Archive for February 22, 2013


Feb 22

Getting Ready for (After) Church

2013 | by Trent Hunter | Category: Worship

Colin Marshall published an article this week with a title that sounds strangely familiar, “Church Was Great! Let’s Not Talk About It.”

Here’s how Colin’s article begins:

We’ve just heard the Word read and proclaimed, sung the praises of our great God, and petitioned him for mercy in our time of need. And then we spend our time afterward talking about last night’s movie, the game, the hobby, the state of the nation, or whatever.Anything but the great truths of the gospel we’ve just heard and by which we’re saved. Why do we do this?
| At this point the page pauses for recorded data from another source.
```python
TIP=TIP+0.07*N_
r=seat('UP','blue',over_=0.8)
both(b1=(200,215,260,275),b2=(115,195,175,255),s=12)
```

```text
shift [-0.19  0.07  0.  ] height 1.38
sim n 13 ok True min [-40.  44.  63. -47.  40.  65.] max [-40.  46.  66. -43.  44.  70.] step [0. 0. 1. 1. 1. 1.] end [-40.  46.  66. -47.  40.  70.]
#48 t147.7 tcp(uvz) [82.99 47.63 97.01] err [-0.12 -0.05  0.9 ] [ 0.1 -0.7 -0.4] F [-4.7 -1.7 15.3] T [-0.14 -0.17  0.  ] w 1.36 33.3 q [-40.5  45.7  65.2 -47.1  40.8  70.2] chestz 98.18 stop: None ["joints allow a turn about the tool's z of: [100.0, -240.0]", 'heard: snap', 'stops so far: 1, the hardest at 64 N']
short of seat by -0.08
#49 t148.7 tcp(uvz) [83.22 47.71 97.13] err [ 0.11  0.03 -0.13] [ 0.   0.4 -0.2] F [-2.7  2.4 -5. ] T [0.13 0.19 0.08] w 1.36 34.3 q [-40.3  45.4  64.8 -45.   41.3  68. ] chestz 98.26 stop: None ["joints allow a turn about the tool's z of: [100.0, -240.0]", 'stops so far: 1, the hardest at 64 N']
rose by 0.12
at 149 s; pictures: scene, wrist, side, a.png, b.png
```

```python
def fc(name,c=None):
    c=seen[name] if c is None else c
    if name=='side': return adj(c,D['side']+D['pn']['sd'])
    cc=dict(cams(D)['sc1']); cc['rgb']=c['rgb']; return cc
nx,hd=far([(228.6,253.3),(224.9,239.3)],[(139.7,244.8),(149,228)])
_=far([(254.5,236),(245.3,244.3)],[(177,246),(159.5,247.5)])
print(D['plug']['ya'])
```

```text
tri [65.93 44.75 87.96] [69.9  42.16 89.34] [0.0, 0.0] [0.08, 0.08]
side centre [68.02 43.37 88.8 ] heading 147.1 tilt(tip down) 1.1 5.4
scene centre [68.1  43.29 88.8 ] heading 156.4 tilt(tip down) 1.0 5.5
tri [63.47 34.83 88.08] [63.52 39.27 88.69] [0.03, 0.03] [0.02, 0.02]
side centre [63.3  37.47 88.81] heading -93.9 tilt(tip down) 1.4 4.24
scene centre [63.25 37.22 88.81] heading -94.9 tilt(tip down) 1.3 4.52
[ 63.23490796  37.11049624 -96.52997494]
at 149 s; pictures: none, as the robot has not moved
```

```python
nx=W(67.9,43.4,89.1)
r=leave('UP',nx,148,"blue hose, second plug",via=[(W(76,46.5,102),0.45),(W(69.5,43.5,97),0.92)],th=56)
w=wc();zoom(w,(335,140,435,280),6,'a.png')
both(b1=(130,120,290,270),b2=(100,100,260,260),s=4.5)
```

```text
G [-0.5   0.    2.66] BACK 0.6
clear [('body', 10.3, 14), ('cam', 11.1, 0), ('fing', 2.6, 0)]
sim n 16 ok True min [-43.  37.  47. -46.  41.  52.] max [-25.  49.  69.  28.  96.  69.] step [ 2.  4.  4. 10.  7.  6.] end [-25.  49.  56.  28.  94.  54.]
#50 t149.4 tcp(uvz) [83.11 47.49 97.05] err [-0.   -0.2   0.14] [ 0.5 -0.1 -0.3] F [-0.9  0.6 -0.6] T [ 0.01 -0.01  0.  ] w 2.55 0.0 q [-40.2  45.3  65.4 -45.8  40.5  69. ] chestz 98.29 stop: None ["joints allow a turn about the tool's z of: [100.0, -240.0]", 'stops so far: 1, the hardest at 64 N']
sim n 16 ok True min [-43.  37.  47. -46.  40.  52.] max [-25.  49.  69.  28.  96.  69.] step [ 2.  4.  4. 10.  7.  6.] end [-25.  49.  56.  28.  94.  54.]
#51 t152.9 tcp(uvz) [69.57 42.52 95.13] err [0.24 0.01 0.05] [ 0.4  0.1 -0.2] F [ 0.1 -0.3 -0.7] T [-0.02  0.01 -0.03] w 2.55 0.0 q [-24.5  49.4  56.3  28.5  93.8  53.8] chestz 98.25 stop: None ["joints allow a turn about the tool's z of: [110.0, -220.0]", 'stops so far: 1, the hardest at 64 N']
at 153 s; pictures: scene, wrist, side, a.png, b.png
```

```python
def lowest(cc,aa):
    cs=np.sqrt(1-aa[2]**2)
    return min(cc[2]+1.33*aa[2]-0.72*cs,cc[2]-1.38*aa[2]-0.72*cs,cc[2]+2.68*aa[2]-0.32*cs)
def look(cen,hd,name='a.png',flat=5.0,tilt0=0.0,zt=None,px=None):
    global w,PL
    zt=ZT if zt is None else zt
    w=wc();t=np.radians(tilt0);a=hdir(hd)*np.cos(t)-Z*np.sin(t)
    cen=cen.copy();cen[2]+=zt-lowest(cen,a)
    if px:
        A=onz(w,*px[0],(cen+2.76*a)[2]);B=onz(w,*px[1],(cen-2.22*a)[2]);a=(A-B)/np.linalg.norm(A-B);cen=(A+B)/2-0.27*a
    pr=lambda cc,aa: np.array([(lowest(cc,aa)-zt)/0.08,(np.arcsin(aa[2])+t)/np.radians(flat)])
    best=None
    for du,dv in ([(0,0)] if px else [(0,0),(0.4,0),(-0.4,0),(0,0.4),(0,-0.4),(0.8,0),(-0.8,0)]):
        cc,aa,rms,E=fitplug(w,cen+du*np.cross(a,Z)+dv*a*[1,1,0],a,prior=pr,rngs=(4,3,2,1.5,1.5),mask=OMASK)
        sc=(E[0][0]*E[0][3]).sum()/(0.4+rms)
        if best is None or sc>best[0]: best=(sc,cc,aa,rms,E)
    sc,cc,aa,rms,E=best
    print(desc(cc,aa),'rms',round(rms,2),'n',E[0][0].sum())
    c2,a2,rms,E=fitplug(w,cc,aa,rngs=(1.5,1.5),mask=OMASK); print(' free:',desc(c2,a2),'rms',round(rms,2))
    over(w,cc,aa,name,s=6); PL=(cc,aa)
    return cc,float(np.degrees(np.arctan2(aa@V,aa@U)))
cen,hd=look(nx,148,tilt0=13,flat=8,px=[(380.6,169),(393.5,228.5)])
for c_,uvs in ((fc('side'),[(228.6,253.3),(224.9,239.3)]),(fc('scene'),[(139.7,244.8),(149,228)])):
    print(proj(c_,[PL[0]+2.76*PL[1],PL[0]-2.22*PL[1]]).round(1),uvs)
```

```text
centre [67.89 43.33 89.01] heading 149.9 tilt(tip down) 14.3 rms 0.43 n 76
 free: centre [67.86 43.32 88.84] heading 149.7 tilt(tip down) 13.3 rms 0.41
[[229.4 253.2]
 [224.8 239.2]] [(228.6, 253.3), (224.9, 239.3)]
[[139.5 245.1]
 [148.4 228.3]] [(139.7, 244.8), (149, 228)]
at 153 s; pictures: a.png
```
Then, he suggests a number of familiar reasons:

“Drive-thru church” doesn’t help. We have six other commitments on Sunday, so we aim to get through church as efficiently as possible on the way to the next thing. Some of us have just never thought about having conversations about the sermon (apart from pestering the preacher about something). Others know it’s crazy to talk about everything but God, yet they still feel uncomfortable striking up “spiritual” conversations. We’ve never been in a context where this is normal. Sometimes, perhaps too often, we leave the service with no sense of engaging with God by Word and Spirit, and so we have nothing to say to anyone.

For still more, the underlying problem is our consumer view of church—an unsurprising consequences of “what’s in it for me” contemporary Western culture. “Church is put on for me by the professionals and their teams,” we assume. With this mindset, engaging in spiritually encouraging conversations certainly won’t be on the agenda.

Ironically, those with a serving mindset—the antithesis of consumerism—can also find it difficult to get into “God talk” at church. The busyness of serving can keep us from stopping to encourage others and can let us feel we’ve done enough by helping to organize things.

At least one or two of these dynamics will ring true for any of us. Click here for some of Colin’s suggestions for how to think and talk about Sunday.

Then, looking forward to Sunday morning, read and talk about 1 Peter 1:13, the text for this Sunday’s sermon: “Therefore, preparing your minds for action, and being sober-minded, set your hope fully on the grace that will be brought to you at the revelation of Jesus Christ.”